At UK House, set up this week for SXSW, I interviewed Jonathan Jones as he poured a tea that has never before been presented to the public.
“This is the world’s first transatlantic tea blend,” explained Jones, “and we have made a special breakfast tea called Special Tea. And it’s the first time we’ve grown leaves in the United Kingdom and in the United States.
“We’ve teamed up with a South Carolina tea plantation called Charleston Tea: they’ve been going about 100 years. Tregothnan is 691 years old. We’re in Cornwall in England, but we only started growing tea 25 years ago and I’m the tea man. I’m the botanist who started it.
“I write for Country Life magazine in the UK, and I wrote the world’s first in tea column. So many wine columns, everyone knows about those, but the world needed a tea column!

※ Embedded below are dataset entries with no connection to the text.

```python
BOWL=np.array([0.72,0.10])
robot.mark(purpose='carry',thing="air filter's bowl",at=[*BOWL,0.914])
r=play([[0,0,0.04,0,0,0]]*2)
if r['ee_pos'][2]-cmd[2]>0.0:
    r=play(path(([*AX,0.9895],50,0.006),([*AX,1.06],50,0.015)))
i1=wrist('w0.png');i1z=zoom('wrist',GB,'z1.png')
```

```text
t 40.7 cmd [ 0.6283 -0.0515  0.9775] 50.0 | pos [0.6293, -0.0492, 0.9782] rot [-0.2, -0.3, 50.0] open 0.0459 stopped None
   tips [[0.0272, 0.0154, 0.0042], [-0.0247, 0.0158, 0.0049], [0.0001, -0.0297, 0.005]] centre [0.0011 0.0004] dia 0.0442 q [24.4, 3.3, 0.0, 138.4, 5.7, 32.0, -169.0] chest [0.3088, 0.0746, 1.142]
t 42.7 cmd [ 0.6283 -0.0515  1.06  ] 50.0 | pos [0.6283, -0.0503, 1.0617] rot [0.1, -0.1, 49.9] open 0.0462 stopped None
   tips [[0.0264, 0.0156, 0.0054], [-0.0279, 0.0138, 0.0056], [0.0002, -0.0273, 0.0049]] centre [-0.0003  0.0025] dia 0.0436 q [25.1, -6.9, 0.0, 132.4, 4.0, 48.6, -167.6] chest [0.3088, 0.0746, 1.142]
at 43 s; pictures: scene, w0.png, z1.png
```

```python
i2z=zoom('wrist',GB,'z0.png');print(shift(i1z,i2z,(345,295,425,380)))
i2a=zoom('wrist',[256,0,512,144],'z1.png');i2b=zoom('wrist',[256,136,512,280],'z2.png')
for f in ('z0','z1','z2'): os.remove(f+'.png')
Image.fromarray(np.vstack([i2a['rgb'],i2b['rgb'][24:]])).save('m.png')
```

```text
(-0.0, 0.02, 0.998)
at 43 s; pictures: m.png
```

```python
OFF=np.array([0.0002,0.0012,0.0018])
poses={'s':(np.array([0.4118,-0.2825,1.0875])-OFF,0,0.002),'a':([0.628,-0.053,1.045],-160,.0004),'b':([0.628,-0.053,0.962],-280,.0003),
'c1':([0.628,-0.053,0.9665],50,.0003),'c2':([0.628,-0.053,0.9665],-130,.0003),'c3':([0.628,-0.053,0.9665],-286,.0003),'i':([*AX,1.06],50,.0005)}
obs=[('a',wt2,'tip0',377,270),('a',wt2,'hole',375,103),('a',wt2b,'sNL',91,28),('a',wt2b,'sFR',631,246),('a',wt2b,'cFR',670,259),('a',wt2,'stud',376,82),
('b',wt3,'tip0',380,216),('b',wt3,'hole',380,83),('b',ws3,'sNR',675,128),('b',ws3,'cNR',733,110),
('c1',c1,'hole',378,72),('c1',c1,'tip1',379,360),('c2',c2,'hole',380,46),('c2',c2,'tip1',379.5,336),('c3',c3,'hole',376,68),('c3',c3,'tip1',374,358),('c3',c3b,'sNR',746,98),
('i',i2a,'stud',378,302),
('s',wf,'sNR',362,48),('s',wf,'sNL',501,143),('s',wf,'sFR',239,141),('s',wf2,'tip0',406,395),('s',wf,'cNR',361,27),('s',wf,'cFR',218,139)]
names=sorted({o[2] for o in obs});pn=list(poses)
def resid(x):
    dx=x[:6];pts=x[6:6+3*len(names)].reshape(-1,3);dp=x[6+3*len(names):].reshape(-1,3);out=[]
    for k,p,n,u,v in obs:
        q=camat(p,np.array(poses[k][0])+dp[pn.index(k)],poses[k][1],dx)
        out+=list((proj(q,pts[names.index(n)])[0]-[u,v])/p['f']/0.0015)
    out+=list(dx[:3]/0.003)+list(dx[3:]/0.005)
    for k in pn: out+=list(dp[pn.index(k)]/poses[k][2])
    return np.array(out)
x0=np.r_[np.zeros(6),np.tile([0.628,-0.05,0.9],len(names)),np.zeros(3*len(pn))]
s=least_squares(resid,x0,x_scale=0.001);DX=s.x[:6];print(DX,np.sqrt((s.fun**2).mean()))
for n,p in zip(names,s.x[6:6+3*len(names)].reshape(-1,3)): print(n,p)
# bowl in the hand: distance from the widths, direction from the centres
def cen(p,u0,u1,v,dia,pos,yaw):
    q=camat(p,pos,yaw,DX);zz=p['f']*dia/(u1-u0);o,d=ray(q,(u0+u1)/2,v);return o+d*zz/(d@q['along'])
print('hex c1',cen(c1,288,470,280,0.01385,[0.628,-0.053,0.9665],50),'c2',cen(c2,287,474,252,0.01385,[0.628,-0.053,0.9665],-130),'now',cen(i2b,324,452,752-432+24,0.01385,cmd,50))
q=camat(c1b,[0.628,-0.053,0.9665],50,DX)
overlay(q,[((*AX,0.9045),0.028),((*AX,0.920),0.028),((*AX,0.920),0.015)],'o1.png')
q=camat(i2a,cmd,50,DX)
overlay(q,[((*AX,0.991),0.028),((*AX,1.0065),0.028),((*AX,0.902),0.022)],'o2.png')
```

“And it’s the world’s number one drink. Even in America they spend more per capita on tea than we do in the UK, but you drink less here. What a great market!
“So this tea is to celebrate what we know as a special relationship, but we are sort of modest about that.
What it does also celebrate is leaves from a tea bush that Prince Philip himself planted at Tregothnan when he came in 2014. So it’s a lovely royal link and as a sort of nod to goodwill and understanding we are going to invite the American president to plant the tea bush at Tregothnan where Eisenhower visited. He came to the estate in 1945 to meet with Winston Churchill – we think it would be quite a nice moment.
“Tea is not about politics, it’s about people meeting and talking and what I’ve loved about being in Austin for two days is just that people do talk here. It doesn’t matter about their politics, you can all get together, have a cup of tea, and everything’s fine.”
Plans are underway to have the Special Tea for sale in Austin either at Neighborhood Cafe on 6th Street, or Central Market.